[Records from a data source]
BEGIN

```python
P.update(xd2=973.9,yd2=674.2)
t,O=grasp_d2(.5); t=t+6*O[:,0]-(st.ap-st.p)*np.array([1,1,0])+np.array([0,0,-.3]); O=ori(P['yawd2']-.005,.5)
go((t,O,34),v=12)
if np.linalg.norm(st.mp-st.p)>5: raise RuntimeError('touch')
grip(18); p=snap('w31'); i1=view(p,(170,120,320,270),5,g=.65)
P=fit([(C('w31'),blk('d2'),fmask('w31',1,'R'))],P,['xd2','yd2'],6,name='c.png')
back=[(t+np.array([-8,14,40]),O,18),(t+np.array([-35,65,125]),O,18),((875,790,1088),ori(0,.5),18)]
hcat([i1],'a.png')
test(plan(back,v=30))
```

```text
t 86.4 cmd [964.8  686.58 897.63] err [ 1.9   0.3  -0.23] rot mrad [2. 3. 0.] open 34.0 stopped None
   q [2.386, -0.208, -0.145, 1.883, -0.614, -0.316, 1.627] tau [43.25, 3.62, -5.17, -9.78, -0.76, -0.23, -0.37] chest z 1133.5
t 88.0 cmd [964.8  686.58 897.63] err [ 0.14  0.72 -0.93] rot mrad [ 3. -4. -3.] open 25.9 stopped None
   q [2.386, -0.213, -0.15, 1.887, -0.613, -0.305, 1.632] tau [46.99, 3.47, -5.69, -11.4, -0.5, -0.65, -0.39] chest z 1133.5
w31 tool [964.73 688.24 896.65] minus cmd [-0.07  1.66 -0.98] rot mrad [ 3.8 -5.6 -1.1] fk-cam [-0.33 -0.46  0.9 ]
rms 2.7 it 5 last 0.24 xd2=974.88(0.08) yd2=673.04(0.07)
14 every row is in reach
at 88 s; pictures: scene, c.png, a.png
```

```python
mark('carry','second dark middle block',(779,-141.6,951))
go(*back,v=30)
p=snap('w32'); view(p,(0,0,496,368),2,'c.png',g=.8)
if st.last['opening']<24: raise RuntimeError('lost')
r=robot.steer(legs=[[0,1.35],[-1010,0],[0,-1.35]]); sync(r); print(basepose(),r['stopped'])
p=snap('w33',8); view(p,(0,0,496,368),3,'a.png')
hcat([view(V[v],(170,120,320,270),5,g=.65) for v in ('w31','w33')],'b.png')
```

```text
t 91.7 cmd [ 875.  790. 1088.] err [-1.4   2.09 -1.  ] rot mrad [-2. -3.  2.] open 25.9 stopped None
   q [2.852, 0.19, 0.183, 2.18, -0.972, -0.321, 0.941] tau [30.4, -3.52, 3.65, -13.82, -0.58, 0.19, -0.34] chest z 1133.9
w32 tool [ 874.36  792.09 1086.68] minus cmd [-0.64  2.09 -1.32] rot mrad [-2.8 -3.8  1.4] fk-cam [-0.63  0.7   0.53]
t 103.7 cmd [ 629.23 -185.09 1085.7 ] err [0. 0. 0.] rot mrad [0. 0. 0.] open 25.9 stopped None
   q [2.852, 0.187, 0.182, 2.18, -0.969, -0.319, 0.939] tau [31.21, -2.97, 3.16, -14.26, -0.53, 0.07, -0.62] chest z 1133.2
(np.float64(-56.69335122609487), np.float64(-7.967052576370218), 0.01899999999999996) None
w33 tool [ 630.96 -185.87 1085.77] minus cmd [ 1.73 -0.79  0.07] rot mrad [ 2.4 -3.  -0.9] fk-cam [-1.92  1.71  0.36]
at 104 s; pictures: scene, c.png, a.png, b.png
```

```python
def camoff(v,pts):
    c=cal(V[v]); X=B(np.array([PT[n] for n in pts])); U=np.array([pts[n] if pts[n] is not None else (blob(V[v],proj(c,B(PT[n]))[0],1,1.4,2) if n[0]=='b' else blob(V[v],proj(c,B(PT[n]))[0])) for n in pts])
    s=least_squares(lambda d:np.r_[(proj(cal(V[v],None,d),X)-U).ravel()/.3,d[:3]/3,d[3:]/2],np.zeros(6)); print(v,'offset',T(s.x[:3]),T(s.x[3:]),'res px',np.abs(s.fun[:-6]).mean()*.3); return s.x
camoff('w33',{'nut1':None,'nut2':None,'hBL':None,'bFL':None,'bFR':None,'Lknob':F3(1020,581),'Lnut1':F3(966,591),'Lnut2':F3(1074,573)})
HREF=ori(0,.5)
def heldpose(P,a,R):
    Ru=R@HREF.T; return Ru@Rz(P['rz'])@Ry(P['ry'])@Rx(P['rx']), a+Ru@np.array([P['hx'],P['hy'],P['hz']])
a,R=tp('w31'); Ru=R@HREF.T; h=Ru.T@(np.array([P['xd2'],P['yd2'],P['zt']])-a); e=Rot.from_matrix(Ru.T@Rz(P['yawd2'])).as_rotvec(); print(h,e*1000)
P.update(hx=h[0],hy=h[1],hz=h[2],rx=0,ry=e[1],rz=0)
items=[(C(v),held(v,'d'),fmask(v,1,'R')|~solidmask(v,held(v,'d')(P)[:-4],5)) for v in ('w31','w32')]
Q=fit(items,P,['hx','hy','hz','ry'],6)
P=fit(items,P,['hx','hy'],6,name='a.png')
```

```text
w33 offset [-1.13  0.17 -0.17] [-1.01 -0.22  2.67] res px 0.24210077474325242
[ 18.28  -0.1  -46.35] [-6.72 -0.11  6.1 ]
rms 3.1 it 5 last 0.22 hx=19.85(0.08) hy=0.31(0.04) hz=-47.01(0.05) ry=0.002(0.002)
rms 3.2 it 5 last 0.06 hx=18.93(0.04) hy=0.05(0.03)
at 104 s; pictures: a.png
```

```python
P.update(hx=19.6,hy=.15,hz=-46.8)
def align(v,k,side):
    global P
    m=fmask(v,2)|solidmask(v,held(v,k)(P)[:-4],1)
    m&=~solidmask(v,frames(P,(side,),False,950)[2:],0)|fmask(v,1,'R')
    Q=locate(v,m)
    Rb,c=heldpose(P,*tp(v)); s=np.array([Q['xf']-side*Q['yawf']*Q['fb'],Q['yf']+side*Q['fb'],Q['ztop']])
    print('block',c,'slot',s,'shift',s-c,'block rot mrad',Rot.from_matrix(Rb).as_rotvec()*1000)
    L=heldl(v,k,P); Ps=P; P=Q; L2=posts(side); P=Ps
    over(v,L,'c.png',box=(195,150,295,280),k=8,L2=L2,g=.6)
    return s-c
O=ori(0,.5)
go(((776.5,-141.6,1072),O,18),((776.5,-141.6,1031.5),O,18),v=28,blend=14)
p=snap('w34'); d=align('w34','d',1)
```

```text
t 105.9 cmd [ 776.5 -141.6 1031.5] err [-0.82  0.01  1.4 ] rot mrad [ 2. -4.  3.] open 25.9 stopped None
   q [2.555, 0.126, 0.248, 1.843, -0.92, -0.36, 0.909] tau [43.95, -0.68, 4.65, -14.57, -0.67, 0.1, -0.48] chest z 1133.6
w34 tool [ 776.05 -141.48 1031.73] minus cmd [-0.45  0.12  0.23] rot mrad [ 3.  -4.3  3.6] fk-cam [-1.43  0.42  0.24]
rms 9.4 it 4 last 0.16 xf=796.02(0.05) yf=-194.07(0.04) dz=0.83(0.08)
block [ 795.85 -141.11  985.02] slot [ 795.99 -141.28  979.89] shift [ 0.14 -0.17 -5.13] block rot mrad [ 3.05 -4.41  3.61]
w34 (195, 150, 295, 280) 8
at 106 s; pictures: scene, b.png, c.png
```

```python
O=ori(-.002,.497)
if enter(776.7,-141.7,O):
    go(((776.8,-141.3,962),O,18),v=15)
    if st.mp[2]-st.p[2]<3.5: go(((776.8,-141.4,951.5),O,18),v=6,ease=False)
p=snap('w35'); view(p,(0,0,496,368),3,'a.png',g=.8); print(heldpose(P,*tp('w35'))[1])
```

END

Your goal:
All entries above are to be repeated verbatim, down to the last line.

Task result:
```python
P.update(xd2=973.9,yd2=674.2)
t,O=grasp_d2(.5); t=t+6*O[:,0]-(st.ap-st.p)*np.array([1,1,0])+np.array([0,0,-.3]); O=ori(P['yawd2']-.005,.5)
go((t,O,34),v=12)
if np.linalg.norm(st.mp-st.p)>5: raise RuntimeError('touch')
grip(18); p=snap('w31'); i1=view(p,(170,120,320,270),5,g=.65)
P=fit([(C('w31'),blk('d2'),fmask('w31',1,'R'))],P,['xd2','yd2'],6,name='c.png')
back=[(t+np.array([-8,14,40]),O,18),(t+np.array([-35,65,125]),O,18),((875,790,1088),ori(0,.5),18)]
hcat([i1],'a.png')
test(plan(back,v=30))
```

```text
t 86.4 cmd [964.8  686.58 897.63] err [ 1.9   0.3  -0.23] rot mrad [2. 3. 0.] open 34.0 stopped None
   q [2.386, -0.208, -0.145, 1.883, -0.614, -0.316, 1.627] tau [43.25, 3.62, -5.17, -9.78, -0.76, -0.23, -0.37] chest z 1133.5
t 88.0 cmd [964.8  686.58 897.63] err [ 0.14  0.72 -0.93] rot mrad [ 3. -4. -3.] open 25.9 stopped None
   q [2.386, -0.213, -0.15, 1.887, -0.613, -0.305, 1.632] tau [46.99, 3.47, -5.69, -11.4, -0.5, -0.65, -0.39] chest z 1133.5
w31 tool [964.73 688.24 896.65] minus cmd [-0.07  1.66 -0.98] rot mrad [ 3.8 -5.6 -1.1] fk-cam [-0.33 -0.46  0.9 ]
rms 2.7 it 5 last 0.24 xd2=974.88(0.08) yd2=673.04(0.07)
14 every row is in reach
at 88 s; pictures: scene, c.png, a.png
```

```python
mark('carry','second dark middle block',(779,-141.6,951))
go(*back,v=30)
p=snap('w32'); view(p,(0,0,496,368),2,'c.png',g=.8)
if st.last['opening']<24: raise RuntimeError('lost')
r=robot.steer(legs=[[0,1.35],[-1010,0],[0,-1.35]]); sync(r); print(basepose(),r['stopped'])
p=snap('w33',8); view(p,(0,0,496,368),3,'a.png')
hcat([view(V[v],(170,120,320,270),5,g=.65) for v in ('w31','w33')],'b.png')
```

```text
t 91.7 cmd [ 875.  790. 1088.] err [-1.4   2.09 -1.  ] rot mrad [-2. -3.  2.] open 25.9 stopped None
   q [2.852, 0.19, 0.183, 2.18, -0.972, -0.321, 0.941] tau [30.4, -3.52, 3.65, -13.82, -0.58, 0.19, -0.34] chest z 1133.9
w32 tool [ 874.36  792.09 1086.68] minus cmd [-0.64  2.09 -1.32] rot mrad [-2.8 -3.8  1.4] fk-cam [-0.63  0.7   0.53]
t 103.7 cmd [ 629.23 -185.09 1085.7 ] err [0. 0. 0.] rot mrad [0. 0. 0.] open 25.9 stopped None
   q [2.852, 0.187, 0.182, 2.18, -0.969, -0.319, 0.939] tau [31.21, -2.97, 3.16, -14.26, -0.53, 0.07, -0.62] chest z 1133.2
(np.float64(-56.69335122609487), np.float64(-7.967052576370218), 0.01899999999999996) None
w33 tool [ 630.96 -185.87 1085.77] minus cmd [ 1.73 -0.79  0.07] rot mrad [ 2.4 -3.  -0.9] fk-cam [-1.92  1.71  0.36]
at 104 s; pictures: scene, c.png, a.png, b.png
```

```python
def camoff(v,pts):
    c=cal(V[v]); X=B(np.array([PT[n] for n in pts])); U=np.array([pts[n] if pts[n] is not None else (blob(V[v],proj(c,B(PT[n]))[0],1,1.4,2) if n[0]=='b' else blob(V[v],proj(c,B(PT[n]))[0])) for n in pts])
    s=least_squares(lambda d:np.r_[(proj(cal(V[v],None,d),X)-U).ravel()/.3,d[:3]/3,d[3:]/2],np.zeros(6)); print(v,'offset',T(s.x[:3]),T(s.x[3:]),'res px',np.abs(s.fun[:-6]).mean()*.3); return s.x
camoff('w33',{'nut1':None,'nut2':None,'hBL':None,'bFL':None,'bFR':None,'Lknob':F3(1020,581),'Lnut1':F3(966,591),'Lnut2':F3(1074,573)})
HREF=ori(0,.5)
def heldpose(P,a,R):
    Ru=R@HREF.T; return Ru@Rz(P['rz'])@Ry(P['ry'])@Rx(P['rx']), a+Ru@np.array([P['hx'],P['hy'],P['hz']])
a,R=tp('w31'); Ru=R@HREF.T; h=Ru.T@(np.array([P['xd2'],P['yd2'],P['zt']])-a); e=Rot.from_matrix(Ru.T@Rz(P['yawd2'])).as_rotvec(); print(h,e*1000)
P.update(hx=h[0],hy=h[1],hz=h[2],rx=0,ry=e[1],rz=0)
items=[(C(v),held(v,'d'),fmask(v,1,'R')|~solidmask(v,held(v,'d')(P)[:-4],5)) for v in ('w31','w32')]
Q=fit(items,P,['hx','hy','hz','ry'],6)
P=fit(items,P,['hx','hy'],6,name='a.png')
```

```text
w33 offset [-1.13  0.17 -0.17] [-1.01 -0.22  2.67] res px 0.24210077474325242
[ 18.28  -0.1  -46.35] [-6.72 -0.11  6.1 ]
rms 3.1 it 5 last 0.22 hx=19.85(0.08) hy=0.31(0.04) hz=-47.01(0.05) ry=0.002(0.002)
rms 3.2 it 5 last 0.06 hx=18.93(0.04) hy=0.05(0.03)
at 104 s; pictures: a.png
```

```python
P.update(hx=19.6,hy=.15,hz=-46.8)
def align(v,k,side):
    global P
    m=fmask(v,2)|solidmask(v,held(v,k)(P)[:-4],1)
    m&=~solidmask(v,frames(P,(side,),False,950)[2:],0)|fmask(v,1,'R')
    Q=locate(v,m)
    Rb,c=heldpose(P,*tp(v)); s=np.array([Q['xf']-side*Q['yawf']*Q['fb'],Q['yf']+side*Q['fb'],Q['ztop']])
    print('block',c,'slot',s,'shift',s-c,'block rot mrad',Rot.from_matrix(Rb).as_rotvec()*1000)
    L=heldl(v,k,P); Ps=P; P=Q; L2=posts(side); P=Ps
    over(v,L,'c.png',box=(195,150,295,280),k=8,L2=L2,g=.6)
    return s-c
O=ori(0,.5)
go(((776.5,-141.6,1072),O,18),((776.5,-141.6,1031.5),O,18),v=28,blend=14)
p=snap('w34'); d=align('w34','d',1)
```

```text
t 105.9 cmd [ 776.5 -141.6 1031.5] err [-0.82  0.01  1.4 ] rot mrad [ 2. -4.  3.] open 25.9 stopped None
   q [2.555, 0.126, 0.248, 1.843, -0.92, -0.36, 0.909] tau [43.95, -0.68, 4.65, -14.57, -0.67, 0.1, -0.48] chest z 1133.6
w34 tool [ 776.05 -141.48 1031.73] minus cmd [-0.45  0.12  0.23] rot mrad [ 3.  -4.3  3.6] fk-cam [-1.43  0.42  0.24]
rms 9.4 it 4 last 0.16 xf=796.02(0.05) yf=-194.07(0.04) dz=0.83(0.08)
block [ 795.85 -141.11  985.02] slot [ 795.99 -141.28  979.89] shift [ 0.14 -0.17 -5.13] block rot mrad [ 3.05 -4.41  3.61]
w34 (195, 150, 295, 280) 8
at 106 s; pictures: scene, b.png, c.png
```

```python
O=ori(-.002,.497)
if enter(776.7,-141.7,O):
    go(((776.8,-141.3,962),O,18),v=15)
    if st.mp[2]-st.p[2]<3.5: go(((776.8,-141.4,951.5),O,18),v=6,ease=False)
p=snap('w35'); view(p,(0,0,496,368),3,'a.png',g=.8); print(heldpose(P,*tp('w35'))[1])
```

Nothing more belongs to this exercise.